The first incident occurred when I picked up what I thought was an onion segment from one of the plates. I really like onions when they are the cooked, friendly kind; I’m sure there is a special name for them, like sweet onions or spring onions or something. Anyway, as I picked it up, put it on my plate briefly, then brought it to my mouth with the chopsticks, I noticed three of my coworkers looking at me quizzically. I should have taken the hint; when you are in China, eating with Chinese coworkers, and they look at you quizzically, you probably should not eat what you have in your chopsticks. I realized this far too late, as the object was in my mouth and substantially chewed by the time that epiphany took shape. My tongue started to burn, and I realized with a feeling of betrayal that this was not a friendly little sweet onion, which I imagine grow in a cartoon land and have smiley, happy little faces with their big onion leaf hair; this was, as my coworkers pointed out in English, garlic. They chatted among themselves, and I’m pretty sure they were trying to determine whether I was eating garlic to prevent vampire attacks or friendly, everyday conversation.
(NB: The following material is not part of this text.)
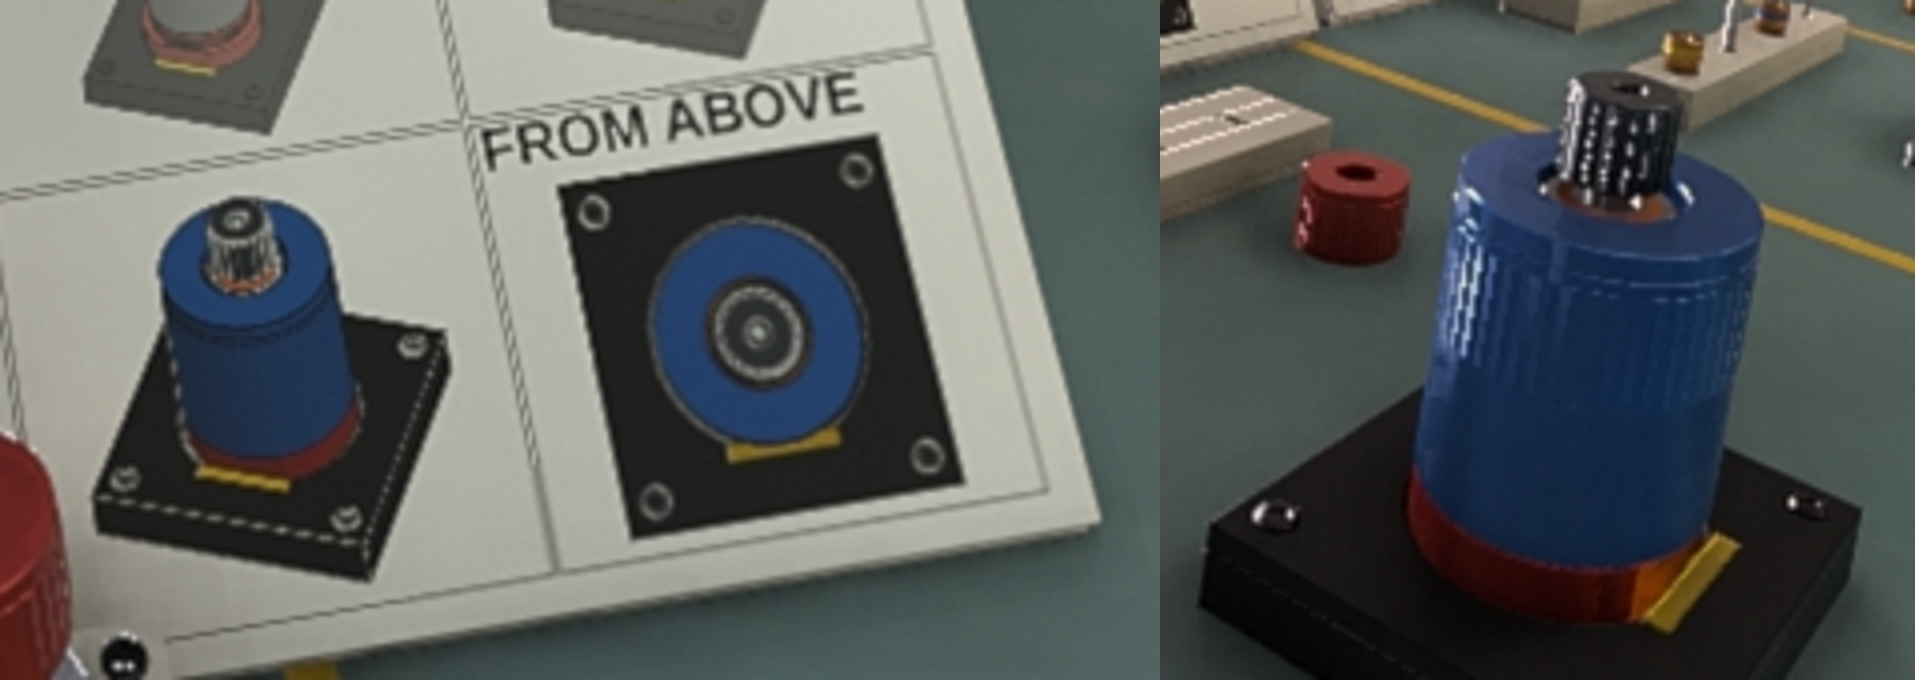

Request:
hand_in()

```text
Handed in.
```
But, really, that wasn’t too bad. You can eat garlic. What I wasn’t ready for was the very next item I picked up, which I thought was another friendly, harmless little veggie – a plump red tomato! Surely a tomato wouldn’t betray me. I plopped the whole thing in my mouth and realized with horror that I was wrong. The first bite split the thing in half, and I felt a strange, sick sensation as my mouth filled with what could only be – no. <Not possible.> Jalepeno seeds? <The seeds are where the spicy is!> <I know, Brain, I know!> I responded, terrified, while dozens of these little seeds covered my mouth as the not-tomato burst like some sort of evil pinata full of killer bees and those stickers that get on your socks in tall grass instead of beautiful, colorful little candies (which I imagine grow in a cartoon land and have smiley, happy little faces with big wrapper hair). I endured the wave of heat across my body, and knew that the crazy, perfectly round pepper was about to greet my pipes like a cherry bomb down a toilet. My time was limited (like that time Marshall thought he was going to get food poisoning from the soup in the end of Season 6 of HIMYM).

Seriously though, a spherical red pepper? In a soup? That thing was a land mine.

I won’t fill you in on the details of what happened. We’ll skip ahead to right now, as I write this, downing Mentos and hoping to be able to engage in friendly, everyday conversation before day’s end.